History often echoes itself. In the 13th–15th centuries, Russian knyazes traveled to Karakorum and later to Sarai to bow before the Khans of the Mongol Empire and the Golden Horde. These humiliating visits, staged with pomp and ceremony, were about reaffirming vassalage and receiving the «yarlyk», a license to rule.

Between 1242 and 1445, historical records show that 99 knyazes and three princesses made 249 such journeys. The peak came in the 1330s–1340s, under Khan Uzbek and Khan Janibek, when even executions of Russian rulers by Khan’s decree were not uncommon.

Centuries later, history replayed itself in Anchorage. Donald Trump assumed the role of the Khan, while Vladimir Putin played the Knyaz.

For Putin, the meeting delivered exactly what medieval knyazes once sought: legitimacy. He returned home with symbolic honors, the image of breaking diplomatic isolation, and, in effect, a free pass for further aggression and plunder. For his domestic audience, the signal was clear: the Knyaz has been recognized by the Khan, and now he can act with impunity.

For the international community, another message was unmistakable: if the Khan smiles and shakes the Knyaz’s hand, then sanctions, war crimes indictments, child abductions, and isolation cease to matter.

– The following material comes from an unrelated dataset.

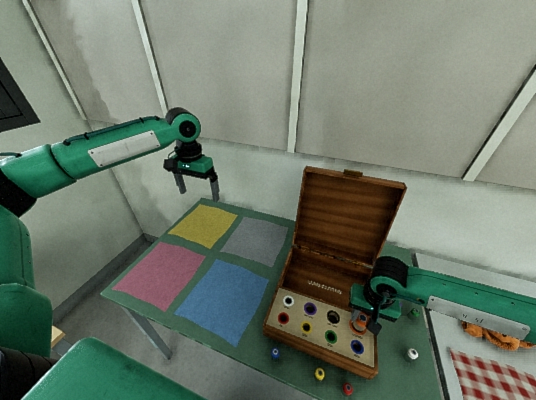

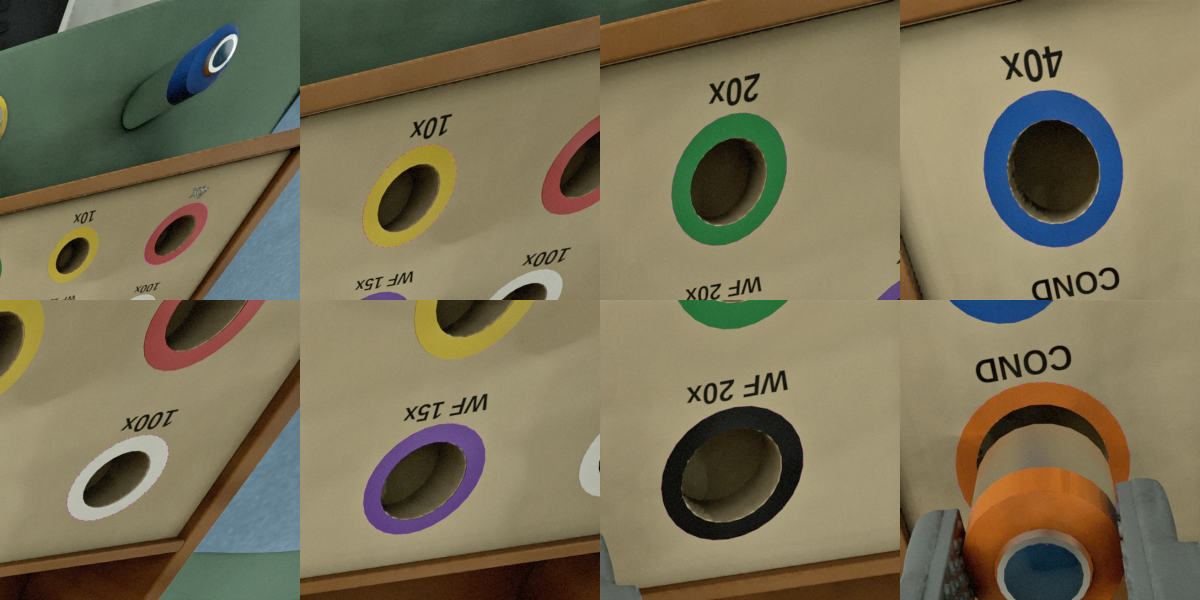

Yet while Putin left with a symbolic victory, Trump emerged with nothing. No agreements, no concessions, not even the shadow of the “deal of the century” he had once promised. His only “achievement” was the spectacle itself: look, even Putin counts on me. For any other American president, that would have been a humiliation.

Trump’s vanity underscored his weakness. His smiles and handshakes with Putin contrasted sharply with his dismissive treatment of U.S. allies who are fighting for their survival. Those resisting aggression were lectured and scolded, while the aggressor under heavy sanctions was showered with respect.

This scene laid bare a troubling truth: in Trump’s politics, there is no morality, no justice, no strategy and no recognition of the necessity of supporting Ukraine. The most dangerous lesson of Anchorage is that, for Trump, Ukraine simply does not matter.

What the world saw was not diplomacy, but a stage-managed PR performance. Putin returned from Alaska with a symbolic victory, while Trump will be remembered as the Khan who handed his Knyaz a license for more war, plunder, and terror.

Democracy is dead. And even the Nobel Prize has slipped away.